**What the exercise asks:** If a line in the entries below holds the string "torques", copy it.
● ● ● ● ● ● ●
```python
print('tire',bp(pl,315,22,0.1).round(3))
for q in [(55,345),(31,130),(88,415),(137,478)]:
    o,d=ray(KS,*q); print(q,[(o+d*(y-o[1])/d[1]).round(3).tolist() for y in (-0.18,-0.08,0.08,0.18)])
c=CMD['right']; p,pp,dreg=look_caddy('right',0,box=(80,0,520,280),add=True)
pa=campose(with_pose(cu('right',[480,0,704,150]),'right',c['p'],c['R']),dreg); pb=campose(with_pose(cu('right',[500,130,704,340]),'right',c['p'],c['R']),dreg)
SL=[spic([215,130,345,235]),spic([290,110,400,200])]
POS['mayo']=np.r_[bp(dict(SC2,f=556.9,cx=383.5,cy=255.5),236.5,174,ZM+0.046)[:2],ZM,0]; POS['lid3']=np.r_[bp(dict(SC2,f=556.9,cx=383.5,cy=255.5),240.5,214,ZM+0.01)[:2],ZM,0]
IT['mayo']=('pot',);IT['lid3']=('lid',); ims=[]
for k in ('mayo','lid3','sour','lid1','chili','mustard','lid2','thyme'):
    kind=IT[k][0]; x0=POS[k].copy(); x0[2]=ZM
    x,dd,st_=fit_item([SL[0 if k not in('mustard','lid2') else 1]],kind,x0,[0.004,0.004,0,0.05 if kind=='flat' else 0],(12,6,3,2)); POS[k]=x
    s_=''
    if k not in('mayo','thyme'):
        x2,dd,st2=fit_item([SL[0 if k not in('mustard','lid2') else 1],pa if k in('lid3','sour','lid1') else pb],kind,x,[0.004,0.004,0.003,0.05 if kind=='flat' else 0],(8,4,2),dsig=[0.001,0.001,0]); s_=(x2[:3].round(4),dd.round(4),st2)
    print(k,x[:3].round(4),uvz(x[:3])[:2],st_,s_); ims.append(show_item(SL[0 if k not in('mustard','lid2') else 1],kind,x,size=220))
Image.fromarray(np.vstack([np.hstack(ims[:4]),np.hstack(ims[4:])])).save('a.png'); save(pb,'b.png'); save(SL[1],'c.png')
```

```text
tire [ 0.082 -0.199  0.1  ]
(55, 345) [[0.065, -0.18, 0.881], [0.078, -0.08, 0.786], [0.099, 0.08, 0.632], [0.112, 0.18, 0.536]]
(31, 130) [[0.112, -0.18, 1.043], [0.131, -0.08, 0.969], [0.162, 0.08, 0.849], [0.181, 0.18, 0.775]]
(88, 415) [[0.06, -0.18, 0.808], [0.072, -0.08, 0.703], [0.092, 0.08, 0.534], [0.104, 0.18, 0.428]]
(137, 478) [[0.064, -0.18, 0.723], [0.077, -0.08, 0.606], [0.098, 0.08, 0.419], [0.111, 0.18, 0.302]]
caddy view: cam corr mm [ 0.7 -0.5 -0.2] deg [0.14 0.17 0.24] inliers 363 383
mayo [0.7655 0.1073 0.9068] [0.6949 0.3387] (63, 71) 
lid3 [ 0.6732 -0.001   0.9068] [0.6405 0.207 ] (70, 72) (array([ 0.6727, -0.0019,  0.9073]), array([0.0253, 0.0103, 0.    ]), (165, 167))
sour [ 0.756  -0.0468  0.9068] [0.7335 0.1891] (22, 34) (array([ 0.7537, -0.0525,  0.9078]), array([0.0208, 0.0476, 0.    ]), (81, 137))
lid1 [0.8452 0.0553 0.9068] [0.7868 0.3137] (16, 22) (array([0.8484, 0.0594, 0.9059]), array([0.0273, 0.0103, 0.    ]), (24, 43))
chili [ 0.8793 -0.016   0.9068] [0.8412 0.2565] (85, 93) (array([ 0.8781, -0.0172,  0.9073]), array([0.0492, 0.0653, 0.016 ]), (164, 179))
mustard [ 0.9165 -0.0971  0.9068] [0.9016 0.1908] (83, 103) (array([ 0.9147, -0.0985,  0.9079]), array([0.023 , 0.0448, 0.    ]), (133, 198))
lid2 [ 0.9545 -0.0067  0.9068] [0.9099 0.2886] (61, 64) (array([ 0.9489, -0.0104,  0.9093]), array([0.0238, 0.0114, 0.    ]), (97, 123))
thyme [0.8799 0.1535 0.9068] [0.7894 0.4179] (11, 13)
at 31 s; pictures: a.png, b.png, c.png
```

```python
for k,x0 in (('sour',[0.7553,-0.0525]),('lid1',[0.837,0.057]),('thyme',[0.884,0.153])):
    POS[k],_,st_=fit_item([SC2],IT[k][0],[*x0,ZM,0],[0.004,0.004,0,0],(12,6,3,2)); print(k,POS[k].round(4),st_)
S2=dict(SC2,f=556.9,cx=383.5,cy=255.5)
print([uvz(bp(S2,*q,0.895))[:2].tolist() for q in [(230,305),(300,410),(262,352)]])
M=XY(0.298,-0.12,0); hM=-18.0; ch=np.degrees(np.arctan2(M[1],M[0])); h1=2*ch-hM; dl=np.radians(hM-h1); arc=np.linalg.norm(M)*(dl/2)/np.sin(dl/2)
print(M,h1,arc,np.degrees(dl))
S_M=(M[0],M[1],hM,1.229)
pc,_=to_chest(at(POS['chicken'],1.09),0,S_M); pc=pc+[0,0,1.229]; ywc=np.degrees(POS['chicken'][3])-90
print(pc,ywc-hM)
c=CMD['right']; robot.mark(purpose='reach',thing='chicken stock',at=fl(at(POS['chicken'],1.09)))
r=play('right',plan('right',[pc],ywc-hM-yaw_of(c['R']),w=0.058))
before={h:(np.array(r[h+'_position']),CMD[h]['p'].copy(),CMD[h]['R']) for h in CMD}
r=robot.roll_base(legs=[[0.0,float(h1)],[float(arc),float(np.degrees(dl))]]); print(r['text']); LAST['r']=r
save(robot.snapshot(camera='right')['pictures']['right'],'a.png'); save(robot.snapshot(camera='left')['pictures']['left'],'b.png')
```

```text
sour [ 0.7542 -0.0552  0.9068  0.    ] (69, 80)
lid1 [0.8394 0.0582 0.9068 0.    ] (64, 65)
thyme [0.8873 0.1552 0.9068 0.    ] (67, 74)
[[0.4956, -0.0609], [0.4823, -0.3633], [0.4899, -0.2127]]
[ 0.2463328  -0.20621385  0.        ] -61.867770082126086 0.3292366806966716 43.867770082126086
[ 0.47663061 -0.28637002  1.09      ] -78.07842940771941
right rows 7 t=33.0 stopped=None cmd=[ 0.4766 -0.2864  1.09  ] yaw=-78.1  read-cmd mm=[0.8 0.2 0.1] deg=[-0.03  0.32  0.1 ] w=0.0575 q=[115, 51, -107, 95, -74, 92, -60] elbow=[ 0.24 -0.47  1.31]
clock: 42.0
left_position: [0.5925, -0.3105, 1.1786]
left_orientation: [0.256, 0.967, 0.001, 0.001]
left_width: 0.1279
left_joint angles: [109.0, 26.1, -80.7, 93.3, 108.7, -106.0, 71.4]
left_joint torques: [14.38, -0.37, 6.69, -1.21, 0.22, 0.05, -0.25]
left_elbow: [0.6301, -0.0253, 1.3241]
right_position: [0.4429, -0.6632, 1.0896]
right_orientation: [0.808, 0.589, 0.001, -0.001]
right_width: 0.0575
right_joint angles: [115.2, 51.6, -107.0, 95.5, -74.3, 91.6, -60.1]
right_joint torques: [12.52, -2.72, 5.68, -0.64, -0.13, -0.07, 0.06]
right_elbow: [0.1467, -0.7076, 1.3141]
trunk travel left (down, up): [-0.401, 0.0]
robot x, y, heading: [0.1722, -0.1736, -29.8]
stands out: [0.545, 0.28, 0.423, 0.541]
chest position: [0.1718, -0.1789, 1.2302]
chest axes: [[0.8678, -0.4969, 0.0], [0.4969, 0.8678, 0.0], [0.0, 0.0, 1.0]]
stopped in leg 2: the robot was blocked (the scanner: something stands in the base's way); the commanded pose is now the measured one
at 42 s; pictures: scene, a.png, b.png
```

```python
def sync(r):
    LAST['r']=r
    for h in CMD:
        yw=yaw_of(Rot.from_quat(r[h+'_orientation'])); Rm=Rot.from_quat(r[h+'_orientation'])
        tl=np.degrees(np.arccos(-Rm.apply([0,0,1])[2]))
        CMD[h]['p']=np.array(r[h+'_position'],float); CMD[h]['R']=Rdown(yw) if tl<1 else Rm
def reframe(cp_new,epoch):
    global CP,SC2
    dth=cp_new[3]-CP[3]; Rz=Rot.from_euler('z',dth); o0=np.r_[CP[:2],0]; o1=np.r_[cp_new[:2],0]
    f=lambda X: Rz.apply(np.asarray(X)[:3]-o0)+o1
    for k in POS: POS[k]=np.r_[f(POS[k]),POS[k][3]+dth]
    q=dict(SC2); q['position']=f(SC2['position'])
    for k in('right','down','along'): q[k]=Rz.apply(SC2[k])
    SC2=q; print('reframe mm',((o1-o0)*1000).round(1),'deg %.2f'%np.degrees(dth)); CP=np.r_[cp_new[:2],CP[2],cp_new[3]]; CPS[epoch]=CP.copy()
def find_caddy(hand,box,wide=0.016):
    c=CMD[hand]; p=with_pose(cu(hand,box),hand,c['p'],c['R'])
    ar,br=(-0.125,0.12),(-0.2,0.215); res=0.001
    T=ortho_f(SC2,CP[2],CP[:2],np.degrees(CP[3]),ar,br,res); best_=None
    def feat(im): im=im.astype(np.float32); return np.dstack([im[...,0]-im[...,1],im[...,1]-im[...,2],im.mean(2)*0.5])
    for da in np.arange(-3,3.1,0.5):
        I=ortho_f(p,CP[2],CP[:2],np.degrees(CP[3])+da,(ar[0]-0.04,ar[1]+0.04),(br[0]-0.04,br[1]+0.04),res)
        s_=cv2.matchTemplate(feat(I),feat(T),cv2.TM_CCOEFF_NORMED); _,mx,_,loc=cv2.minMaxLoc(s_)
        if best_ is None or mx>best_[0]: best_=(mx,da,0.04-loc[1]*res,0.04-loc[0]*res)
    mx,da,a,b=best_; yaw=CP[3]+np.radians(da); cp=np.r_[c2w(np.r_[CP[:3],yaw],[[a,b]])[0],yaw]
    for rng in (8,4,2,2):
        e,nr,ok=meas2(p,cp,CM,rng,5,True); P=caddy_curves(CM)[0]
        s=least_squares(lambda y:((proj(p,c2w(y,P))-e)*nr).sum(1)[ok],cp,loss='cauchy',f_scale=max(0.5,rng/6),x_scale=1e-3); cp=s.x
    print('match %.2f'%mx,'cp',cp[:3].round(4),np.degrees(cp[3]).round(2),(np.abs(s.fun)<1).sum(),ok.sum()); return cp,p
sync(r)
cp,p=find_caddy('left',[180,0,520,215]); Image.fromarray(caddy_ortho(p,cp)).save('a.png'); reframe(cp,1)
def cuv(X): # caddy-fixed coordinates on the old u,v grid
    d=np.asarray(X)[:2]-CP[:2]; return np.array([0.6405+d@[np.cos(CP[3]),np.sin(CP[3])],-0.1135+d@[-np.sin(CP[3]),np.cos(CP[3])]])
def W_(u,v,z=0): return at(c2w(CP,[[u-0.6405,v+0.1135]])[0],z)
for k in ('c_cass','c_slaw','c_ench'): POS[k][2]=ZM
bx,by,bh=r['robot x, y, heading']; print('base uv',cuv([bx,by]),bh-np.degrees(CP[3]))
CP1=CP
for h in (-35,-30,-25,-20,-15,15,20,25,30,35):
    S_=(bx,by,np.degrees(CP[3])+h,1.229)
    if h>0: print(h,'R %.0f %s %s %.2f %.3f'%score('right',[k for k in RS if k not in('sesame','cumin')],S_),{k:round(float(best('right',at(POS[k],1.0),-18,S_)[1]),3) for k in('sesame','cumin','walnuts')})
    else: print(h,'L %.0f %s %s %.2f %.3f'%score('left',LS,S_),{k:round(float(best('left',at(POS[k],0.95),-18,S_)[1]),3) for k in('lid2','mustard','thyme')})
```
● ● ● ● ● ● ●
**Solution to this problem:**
left_joint torques: [14.38, -0.37, 6.69, -1.21, 0.22, 0.05, -0.25]
right_joint torques: [12.52, -2.72, 5.68, -0.64, -0.13, -0.07, 0.06]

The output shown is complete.